Chinesische Wähler zur Opposition abgewandert
Bei der jetzigen Wahl sind offenbar chinesischstämmige Malaysier in Scharen zur Opposition übergelaufen. Als zweitgrößte ethnische Gruppe in Malaysia stellen die Chinesen fast ein Viertel der Wähler. Dass viele jetzt sich von Barisan Nasional abwenden, ist ein schwerer Schlag für die Regierung. Ministerpräsident Najib Razak sprach von einem "chinesischen Tsunami", der die BN getroffen habe.
"Dies ist die Folge der Marginalisierung der Nicht-Malaien in der Regierung", sagt Abdul Ghapa Harun, Politikexperte von der Universiti Kebangsaan Malaysia, gegenüber der Deutschen Welle. Die UMNO als dominante Kraft innerhalb der BN hat stets die Malaien bevorzugt, zum Beispiel durch Sonderrechte bei Verteilung von Staatsaufträgen.
Im Gegensatz dazu verspricht das Oppositionsbündnis Pakatan Rakyat den chinesischen und indischen Gruppen Gleichbehandlung mit den Malaien. Sie sollten gleiche Chancen bekommen, vor allem in der Wirtschaft.
Städtische Mittelschicht verlangt Reformen
"Dies ist ein wichtiger Grund, warum die Nicht-Malaien, vor allem die Chinesen, zur Opposition abgewandert sind", sagt der Politologe Harun. Auch Aris Omar von Malaysiakini sieht sozio-ökonomische Faktoren hinter der politischen Neuorientierung der Chinesen und Inder in Malaysia. "Die städtische Mittelklasse rekrutiert sich zum großen Teil aus Chinesen und Indern. Sie sehen ihre Interessen von der Opposition besser vertreten." Diese Gruppen hätten einen höheren Bildungsstand und ein neues Selbstbewusstsein. "Sie verlangen jetzt mehr Freiheit, einen härteren Kampf gegen die Korruption, wirtschaftliche Reformen und eine bessere Regierungsführung", so Aris Omar.

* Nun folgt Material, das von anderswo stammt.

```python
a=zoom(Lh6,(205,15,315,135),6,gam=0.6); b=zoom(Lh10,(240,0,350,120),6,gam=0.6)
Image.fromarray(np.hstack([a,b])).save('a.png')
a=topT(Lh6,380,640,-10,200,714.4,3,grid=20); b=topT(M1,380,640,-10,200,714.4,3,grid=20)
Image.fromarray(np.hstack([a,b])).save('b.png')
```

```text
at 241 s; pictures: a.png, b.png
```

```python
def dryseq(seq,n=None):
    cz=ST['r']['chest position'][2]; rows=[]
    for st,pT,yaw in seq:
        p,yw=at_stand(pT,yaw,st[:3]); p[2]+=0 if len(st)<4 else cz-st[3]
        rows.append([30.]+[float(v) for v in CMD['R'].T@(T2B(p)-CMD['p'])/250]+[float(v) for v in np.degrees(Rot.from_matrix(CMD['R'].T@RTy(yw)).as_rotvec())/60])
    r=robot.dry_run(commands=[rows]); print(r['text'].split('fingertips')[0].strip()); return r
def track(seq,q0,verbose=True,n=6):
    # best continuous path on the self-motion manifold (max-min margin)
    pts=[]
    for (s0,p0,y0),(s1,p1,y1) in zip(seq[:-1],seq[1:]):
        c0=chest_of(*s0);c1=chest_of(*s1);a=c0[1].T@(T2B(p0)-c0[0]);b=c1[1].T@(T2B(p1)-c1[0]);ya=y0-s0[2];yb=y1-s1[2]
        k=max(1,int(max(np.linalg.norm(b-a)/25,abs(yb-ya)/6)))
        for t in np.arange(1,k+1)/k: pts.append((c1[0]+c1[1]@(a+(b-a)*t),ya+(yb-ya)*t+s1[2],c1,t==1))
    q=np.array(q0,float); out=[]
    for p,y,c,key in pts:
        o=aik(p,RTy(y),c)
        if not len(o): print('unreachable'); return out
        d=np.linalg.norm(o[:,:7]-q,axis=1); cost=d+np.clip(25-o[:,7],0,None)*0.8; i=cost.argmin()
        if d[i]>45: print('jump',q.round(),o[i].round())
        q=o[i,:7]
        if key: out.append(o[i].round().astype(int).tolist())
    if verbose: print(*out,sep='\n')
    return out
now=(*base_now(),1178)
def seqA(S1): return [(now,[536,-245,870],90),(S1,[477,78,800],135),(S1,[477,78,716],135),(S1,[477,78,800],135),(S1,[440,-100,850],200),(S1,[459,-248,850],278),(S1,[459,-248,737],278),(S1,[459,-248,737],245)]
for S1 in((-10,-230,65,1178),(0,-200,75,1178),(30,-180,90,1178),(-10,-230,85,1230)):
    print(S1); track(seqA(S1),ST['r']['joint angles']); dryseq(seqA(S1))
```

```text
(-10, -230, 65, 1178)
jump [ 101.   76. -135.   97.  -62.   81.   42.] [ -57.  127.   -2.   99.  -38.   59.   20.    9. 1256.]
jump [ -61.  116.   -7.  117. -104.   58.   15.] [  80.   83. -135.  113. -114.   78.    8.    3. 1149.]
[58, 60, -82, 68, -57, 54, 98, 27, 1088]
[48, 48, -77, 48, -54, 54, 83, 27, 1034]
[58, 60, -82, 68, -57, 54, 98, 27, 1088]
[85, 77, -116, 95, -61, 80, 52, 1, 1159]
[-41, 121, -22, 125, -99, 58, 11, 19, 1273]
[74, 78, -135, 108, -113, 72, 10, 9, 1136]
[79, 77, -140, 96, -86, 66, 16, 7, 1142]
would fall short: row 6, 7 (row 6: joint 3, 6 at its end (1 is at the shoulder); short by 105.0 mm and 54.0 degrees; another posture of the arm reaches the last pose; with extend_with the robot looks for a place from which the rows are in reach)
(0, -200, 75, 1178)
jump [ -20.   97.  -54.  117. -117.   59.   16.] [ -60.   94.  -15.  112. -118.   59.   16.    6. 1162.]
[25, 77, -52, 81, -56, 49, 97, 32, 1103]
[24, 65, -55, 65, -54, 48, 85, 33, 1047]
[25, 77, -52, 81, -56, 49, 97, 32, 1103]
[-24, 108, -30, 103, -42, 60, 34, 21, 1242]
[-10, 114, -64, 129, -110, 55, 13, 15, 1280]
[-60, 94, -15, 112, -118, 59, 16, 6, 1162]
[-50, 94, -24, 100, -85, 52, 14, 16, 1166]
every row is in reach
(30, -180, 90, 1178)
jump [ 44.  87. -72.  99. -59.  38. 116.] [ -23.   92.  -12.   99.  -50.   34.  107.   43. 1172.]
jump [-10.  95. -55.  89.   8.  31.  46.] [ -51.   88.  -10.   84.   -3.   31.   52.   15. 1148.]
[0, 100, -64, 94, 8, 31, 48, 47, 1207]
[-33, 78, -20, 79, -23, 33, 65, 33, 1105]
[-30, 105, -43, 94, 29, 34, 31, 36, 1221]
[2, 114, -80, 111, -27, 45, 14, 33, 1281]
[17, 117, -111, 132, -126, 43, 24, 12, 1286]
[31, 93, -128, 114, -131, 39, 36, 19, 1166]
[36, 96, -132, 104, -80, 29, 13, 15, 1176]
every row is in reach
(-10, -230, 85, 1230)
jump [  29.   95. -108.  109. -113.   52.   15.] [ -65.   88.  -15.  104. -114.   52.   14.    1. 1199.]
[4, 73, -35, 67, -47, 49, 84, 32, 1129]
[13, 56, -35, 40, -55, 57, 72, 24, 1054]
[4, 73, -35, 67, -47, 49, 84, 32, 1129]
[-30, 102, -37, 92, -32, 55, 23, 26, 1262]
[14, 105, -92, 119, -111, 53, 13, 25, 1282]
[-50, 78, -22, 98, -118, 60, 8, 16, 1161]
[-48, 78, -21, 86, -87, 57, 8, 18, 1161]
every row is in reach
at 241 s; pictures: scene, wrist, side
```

Beide Experten sehen in dem Wahlergebnis ein hoffnungsvolles Zeichen, obwohl die Opposition den erwarteten Machtwechsel nicht geschafft hat. "Es gibt immer mehr junge Leute und Menschen aus der Mittelschicht, die die jetzige Politik der Regierung als nicht mehr relevant für ihre Zukunft erachten", so Aris Omar. Reformen könnten nicht mehr auf unabsehbare Zeit verschoben werden.